Steven Adler was a good friend of Slash from the pair’s pre-G n’ R days in the band Road Crew. Adler has experienced recurring drug problems over the past 15 years, and even sued his former bandmates in the early ’90s. Slash says: “I’m pretty sure it was the first time Steven’s been in the studio for... Wow, I guess it’s been, like, 20 years. The second he showed up and got behind the kit, it was like reliving the old memories of working with him in the past. He’s got a certain energy and spirit to him that’s undeniable. To revisit that in a snapshot, one-day session was pretty special.”
After the solo tour has wound down, Slash plans to get back to searching for a new lead singer for Velvet Revolver. One name reported to be in the running is Phil Conalane of Co Tyrone metal outfit Million Dollar Reload, but Slash isn’t giving anything away. “I don’t remember the name, but there have been a lot of different people that have came across the Velvet Revolver audition podium,” he says. “He might be one of them, though I don’t recall. At this point we’ve collected a lot of singers to listen to. As soon as my tour is over, and Duff is done making a record with Jane’s Addiction, we’ll see if we can put together the definitive Velvet Revolver record.”

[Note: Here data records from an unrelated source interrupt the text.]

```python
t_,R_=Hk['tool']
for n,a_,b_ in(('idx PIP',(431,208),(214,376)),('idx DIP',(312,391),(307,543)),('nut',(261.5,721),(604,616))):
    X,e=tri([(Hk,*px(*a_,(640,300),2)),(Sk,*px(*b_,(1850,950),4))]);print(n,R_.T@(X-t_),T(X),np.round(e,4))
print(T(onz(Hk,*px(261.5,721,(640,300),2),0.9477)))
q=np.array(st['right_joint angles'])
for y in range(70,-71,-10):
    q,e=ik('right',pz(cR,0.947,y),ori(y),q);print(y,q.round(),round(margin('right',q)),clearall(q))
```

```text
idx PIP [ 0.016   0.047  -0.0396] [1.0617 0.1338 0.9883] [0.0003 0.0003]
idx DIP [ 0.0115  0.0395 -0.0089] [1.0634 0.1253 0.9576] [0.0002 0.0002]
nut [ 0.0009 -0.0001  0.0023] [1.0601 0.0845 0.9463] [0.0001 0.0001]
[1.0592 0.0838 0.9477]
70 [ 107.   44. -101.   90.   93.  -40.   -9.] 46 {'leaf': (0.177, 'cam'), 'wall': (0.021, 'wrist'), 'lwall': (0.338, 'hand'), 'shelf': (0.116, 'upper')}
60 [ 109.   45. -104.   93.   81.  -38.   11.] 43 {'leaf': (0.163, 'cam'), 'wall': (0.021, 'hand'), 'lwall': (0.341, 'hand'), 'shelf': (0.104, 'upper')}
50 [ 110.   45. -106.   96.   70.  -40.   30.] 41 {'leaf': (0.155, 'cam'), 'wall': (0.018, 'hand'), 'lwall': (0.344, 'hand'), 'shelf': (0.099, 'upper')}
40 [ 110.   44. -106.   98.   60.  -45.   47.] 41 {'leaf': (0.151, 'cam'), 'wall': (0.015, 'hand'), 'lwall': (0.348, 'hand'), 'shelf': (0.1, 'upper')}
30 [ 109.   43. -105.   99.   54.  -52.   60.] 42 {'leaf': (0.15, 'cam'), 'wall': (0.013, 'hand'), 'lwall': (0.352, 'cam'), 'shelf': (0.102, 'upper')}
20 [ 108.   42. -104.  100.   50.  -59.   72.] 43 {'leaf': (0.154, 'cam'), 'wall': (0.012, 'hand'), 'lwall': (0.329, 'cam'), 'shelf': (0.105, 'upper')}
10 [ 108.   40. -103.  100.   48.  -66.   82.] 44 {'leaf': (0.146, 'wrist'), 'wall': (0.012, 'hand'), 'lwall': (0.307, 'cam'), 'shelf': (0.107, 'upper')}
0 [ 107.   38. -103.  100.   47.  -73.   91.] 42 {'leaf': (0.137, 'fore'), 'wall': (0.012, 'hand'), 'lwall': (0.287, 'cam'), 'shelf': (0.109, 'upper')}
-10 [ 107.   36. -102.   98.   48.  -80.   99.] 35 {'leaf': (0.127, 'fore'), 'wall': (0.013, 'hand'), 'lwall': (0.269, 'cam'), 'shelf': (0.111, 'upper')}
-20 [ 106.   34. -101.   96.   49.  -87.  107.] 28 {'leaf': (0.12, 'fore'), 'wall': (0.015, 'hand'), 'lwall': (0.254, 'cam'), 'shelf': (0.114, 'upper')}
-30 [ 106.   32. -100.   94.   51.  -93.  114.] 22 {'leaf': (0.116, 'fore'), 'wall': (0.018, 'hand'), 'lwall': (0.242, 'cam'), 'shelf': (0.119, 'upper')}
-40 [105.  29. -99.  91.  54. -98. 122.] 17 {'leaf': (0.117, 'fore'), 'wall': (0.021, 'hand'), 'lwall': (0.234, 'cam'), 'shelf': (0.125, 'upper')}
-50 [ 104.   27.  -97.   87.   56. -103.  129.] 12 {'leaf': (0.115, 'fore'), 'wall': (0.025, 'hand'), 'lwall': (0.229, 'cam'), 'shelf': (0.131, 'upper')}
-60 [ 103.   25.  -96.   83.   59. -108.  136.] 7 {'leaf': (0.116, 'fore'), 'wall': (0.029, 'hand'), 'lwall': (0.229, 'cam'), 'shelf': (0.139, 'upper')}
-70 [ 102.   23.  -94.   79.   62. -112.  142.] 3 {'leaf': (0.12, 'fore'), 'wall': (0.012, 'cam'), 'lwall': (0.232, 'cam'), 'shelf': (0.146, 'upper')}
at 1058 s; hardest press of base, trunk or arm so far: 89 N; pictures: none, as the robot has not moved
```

As for the inevitable rumours of a reunion of the classic Guns n’ Roses line-up, Slash is hesitant to speculate. For a start, he hasn’t spoken to Axl in more than a decade. Is the relationship between the two iconic rockers over for good? “It’s one of those things where I know he’s not planning to get in touch with me anytime soon, and I haven’t been making a huge effort to get in touch with him,” says Slash. “It is what it is.”